There’s a jerk inside all of us: we roll our eyes when someone in line has a complicated order, curse at little old ladies who don’t drive fast enough, and sneer at people who are just too happy. Over time, that snark kills our productivity and poisons our relationships. Here’s how to keep your inner jerk in check.

Title quote courtesy of Anna Holmes.

There’s a difference between being occasionally sarcastic and a little derisive in your head, but when negativity becomes your default reaction, you have a problem. You may have had a wake-up moment, much like Anna Holmes, founding editor of Jezebel, had when she realised she was sneering at someone for no reason other than that the person was happy. Here’s what she said:

How about a quick check.

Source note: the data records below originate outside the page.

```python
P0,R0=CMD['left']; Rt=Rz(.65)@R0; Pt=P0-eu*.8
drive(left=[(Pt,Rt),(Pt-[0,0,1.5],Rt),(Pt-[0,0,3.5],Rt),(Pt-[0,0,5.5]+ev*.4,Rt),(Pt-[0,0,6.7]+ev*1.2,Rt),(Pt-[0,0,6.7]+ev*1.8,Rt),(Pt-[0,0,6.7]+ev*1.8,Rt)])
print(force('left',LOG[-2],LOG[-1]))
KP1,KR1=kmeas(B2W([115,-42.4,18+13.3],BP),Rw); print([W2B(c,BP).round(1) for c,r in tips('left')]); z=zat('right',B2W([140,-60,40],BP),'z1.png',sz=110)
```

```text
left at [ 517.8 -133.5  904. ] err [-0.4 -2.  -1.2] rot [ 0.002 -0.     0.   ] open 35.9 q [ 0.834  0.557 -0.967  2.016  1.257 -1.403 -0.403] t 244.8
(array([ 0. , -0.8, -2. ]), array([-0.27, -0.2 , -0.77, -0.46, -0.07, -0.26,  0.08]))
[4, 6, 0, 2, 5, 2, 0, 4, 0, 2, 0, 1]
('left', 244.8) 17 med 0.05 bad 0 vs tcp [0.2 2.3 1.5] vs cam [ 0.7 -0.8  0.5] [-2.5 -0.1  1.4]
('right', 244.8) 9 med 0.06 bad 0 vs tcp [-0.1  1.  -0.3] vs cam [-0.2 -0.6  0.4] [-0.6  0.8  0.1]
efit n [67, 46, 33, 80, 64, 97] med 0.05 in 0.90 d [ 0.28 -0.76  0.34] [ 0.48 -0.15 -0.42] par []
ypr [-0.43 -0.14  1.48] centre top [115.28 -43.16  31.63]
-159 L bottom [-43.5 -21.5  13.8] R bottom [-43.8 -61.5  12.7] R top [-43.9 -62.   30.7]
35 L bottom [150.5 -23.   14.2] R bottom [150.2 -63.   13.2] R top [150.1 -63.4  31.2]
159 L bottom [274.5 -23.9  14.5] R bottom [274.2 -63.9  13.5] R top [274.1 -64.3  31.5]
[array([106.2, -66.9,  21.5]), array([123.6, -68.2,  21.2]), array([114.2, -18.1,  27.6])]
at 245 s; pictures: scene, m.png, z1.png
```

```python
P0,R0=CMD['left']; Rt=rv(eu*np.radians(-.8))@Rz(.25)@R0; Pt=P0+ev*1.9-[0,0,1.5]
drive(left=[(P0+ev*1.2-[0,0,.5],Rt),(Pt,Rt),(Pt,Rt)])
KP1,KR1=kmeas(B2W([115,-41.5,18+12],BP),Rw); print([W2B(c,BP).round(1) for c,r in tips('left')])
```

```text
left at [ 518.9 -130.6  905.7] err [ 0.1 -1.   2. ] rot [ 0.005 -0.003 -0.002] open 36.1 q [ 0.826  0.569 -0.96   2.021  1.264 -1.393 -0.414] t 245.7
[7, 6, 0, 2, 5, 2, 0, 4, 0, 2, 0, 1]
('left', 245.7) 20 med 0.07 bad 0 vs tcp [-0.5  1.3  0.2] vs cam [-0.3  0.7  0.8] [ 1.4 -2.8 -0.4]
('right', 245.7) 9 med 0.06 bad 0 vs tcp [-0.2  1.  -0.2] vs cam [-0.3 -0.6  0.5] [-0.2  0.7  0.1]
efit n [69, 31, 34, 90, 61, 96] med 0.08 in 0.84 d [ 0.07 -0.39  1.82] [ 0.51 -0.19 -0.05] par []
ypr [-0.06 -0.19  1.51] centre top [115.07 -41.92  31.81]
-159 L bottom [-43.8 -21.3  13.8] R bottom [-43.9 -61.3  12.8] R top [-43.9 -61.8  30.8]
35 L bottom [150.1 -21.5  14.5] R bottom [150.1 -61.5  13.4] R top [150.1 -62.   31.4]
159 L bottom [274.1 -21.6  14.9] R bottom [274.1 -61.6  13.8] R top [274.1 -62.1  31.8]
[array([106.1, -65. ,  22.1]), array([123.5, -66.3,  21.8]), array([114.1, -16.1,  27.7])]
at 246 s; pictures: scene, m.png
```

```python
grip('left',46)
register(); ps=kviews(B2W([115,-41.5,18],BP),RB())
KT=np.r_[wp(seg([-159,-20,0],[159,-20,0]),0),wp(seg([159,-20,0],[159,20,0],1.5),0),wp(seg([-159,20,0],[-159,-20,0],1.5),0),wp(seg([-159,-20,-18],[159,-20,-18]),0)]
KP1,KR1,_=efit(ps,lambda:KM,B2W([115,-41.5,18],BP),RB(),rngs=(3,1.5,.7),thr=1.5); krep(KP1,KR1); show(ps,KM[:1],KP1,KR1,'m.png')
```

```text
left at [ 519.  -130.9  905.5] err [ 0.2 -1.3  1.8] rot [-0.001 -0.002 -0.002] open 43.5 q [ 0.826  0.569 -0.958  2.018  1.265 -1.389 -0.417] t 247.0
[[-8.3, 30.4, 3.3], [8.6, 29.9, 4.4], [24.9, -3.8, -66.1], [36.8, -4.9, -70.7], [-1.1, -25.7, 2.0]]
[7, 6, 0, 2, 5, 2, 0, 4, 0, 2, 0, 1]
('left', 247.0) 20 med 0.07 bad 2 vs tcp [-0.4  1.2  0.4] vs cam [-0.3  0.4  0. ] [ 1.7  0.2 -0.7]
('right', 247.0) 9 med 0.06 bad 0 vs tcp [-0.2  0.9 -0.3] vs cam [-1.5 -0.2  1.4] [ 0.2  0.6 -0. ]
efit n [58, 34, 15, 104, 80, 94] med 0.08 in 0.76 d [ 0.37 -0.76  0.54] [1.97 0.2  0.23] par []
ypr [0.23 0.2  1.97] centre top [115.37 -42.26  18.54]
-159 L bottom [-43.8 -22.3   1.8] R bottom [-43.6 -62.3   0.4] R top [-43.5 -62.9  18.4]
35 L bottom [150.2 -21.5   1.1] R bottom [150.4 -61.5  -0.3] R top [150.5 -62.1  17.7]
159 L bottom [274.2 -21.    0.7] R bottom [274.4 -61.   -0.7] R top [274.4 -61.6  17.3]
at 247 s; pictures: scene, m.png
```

Do you:

  • Roll your eyes at every “hipster” who, by most accounts, is just a person trying (successfully or not) to dress fashionably?
  • Primarily complain about how horrible people/things are on Facebook/Twitter?
  • Get angrier every passing moment that you stand in line at the supermarket or have to wait for your check to arrive at a restaurant?
  • Find you’re constantly frustrated with coworkers who don’t “get it”?
  • Comment angrily on blogs, videos and other websites (usually beginning with “ummm” and ending with “just saying”?
  • Feel like it’s OK to be a complete jerk, as long as you’re “witty” about it?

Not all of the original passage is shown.